NASDAQ 100 is close to all-time highs.
Investors are overly optimistic about the potential of big tech companies.
Tech Stocks are overpriced and overbought at the moment.
There is a potential of the second dot-com crash.
NASDAQ 100 closed at 10,524.01 points on 08/07/2020. The tech rally has propelled NASDAQ 100 to near all-time highs. Entrepreneurs and investors are overly optimistic about the potential of tech companies.
The euphoric attitude of the investors towards the tech companies is alarming. Wall Street’s obsession with the tech stocks at the moment is reminiscent of the infamous dot-com crash, which took place in the early 2000s.
Prior to the dot-com crash, the investors were eager to invest in tech companies, at any given valuation. The same is the case today, the investors are eager to invest in tech companies regardless of their valuation and future earnings potential.
Investors are foolishly ignoring the fundamentals rules of investing in the stock market, such as analyzing P/E ratios, studying market trends, and reviewing business plans. Instead, the investors are too preoccupied with finding the next Amazon or Tesla.
TECH STOCKS BUBBLE 2020
Tech stocks are significantly overvalued and overbought at the moment. There is a massive disconnect of reality between wall street and main street.
We are living in worst possible health crises at the moment, according to Gallup, 65% of the Americans now believe that Covid-19 situation is getting worse, way higher than the low of 30% in early June.
The Chapter 11 filings are continuing to spike, there have been 75 Chapter 11 filings in the past 3 months among companies with at least $50 million in liabilities. Analysts are predicting that 2020 may become one of the busiest years for chapter 11 filings since the great depression. Unemployment is at a record high and there is a risk of the debasement of the dollar due to excessive printing of the dollar, which likely causes higher inflation. Inflation is a market’s worst enemy since it results in a contraction of P/E multiple, a stock’s key valuation metric.
Financial analyst Gary Shilling has made the prediction that the stock market could see a 1930s like decline; obviously tech stocks will not be immune if the prediction comes true.
According to Gary Shilling, the stocks could crash if the economic recovery from the coronavirus pandemic takes longer than expected, so far, the coronavirus is winning, and we don’t have any vaccine as of yet which could stop or control the coronavirus.
The investors have not learned the lesson from the first dot-com crash, and it seems that history will repeat itself. The introduction of social media is fuelling speculation and wishful thinking.
HOW TO AVOID THE DOT-COM BUBBLE 2020?
Benjamin Graham once said “In the short run, the market is like a voting machine. But in the long run, the market is like a weighing machine.”

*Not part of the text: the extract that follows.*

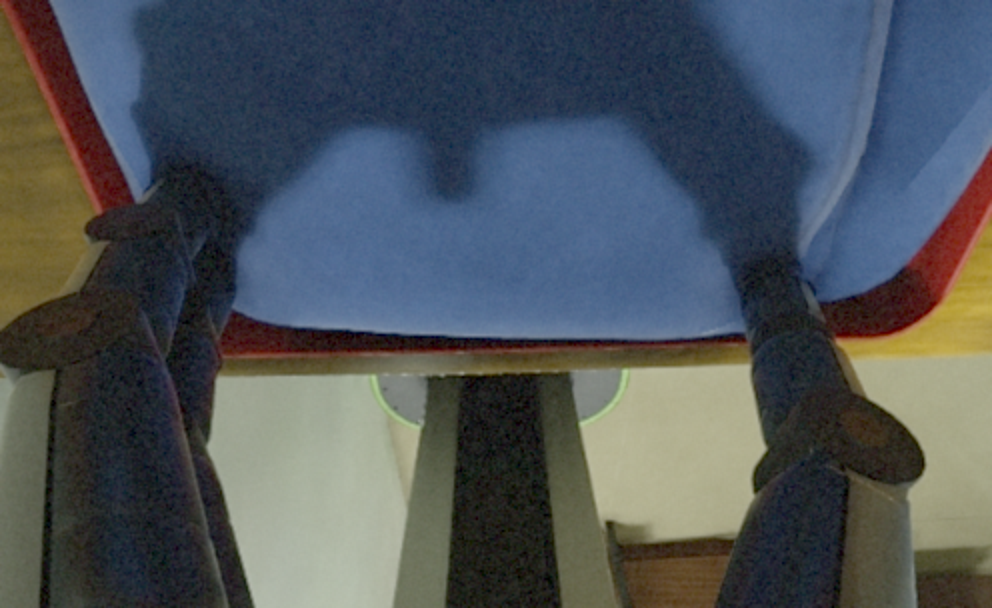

Companies like Zoom, Shopify, Nikola & Workhouse Group are receiving an enormous amount of attention but the buzz does not mean that they are worth investing in. All these companies are yet to turn a profit. Popular stocks may do well in the short-term but a company with a flawed business model will not do well in the long-run, no matter how popular the company is.

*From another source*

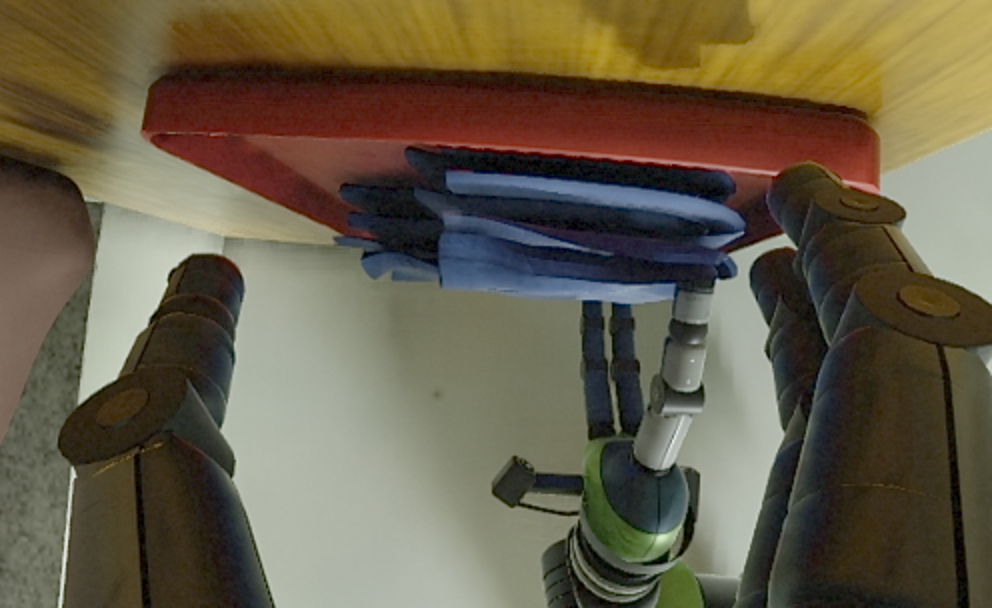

Companies like Shopify, Nikola, Workhouse Group & Zoom are all surging in value on the basis of speculation; investors are hoping that one day these companies will become the next Amazon or Tesla.

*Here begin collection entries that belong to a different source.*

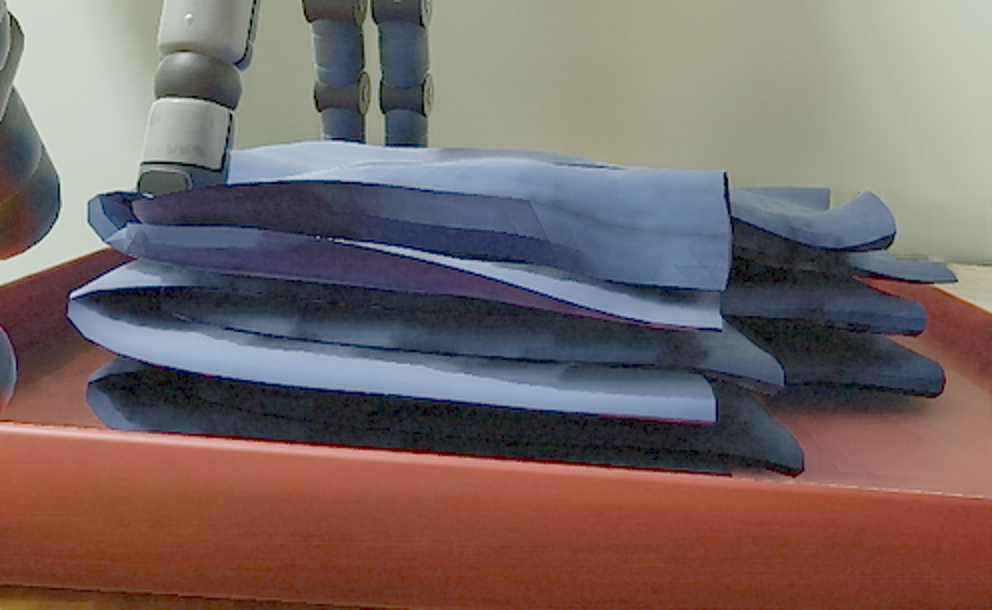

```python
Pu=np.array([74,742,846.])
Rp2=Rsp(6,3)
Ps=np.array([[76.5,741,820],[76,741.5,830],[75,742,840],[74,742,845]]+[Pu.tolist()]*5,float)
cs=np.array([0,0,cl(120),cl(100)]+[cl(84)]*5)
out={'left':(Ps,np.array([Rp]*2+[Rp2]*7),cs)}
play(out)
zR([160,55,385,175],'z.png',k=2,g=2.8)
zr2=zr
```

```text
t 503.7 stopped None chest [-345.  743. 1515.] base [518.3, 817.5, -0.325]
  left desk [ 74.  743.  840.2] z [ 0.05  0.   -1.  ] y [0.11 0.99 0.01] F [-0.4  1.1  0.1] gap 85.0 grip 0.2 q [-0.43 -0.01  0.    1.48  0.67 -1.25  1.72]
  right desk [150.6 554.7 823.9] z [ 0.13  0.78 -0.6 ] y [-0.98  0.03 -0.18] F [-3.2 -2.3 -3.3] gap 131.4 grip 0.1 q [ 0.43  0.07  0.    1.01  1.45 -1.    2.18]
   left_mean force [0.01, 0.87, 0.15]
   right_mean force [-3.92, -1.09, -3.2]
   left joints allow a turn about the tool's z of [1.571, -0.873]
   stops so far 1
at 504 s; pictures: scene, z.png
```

Given the fact that Shopify earned $1.58 bn revenue in 2019, but the market valuation is $120.74 bn, there is no reasonable justification or solid numbers available to justify the $120.74 bn valuation. Investors need to be realistic about the revenue growth.
Financial variables such as the company’s overall debt, profit margin, and revenue forecast must be examined, prior to making a decision. A good idea will not always transform into a profitable company.
It is easy to get caught up in the latest trends such as e-commerce, cloud computing, fintech & electric-vehicles, however, it is imperative that you don’t get caught in the hype when making any investment decision. Warren Buffet says’s “price is what you pay, value is what you get.”
Don’t focus on the short-term swings in price; always be focused on the underlying value of your investment. Investing in tech stocks should be approached in the same manner as you would with any other potential investment, with an eye on the balance sheet and profitability and earnings forecast, rather than the perceived popularity.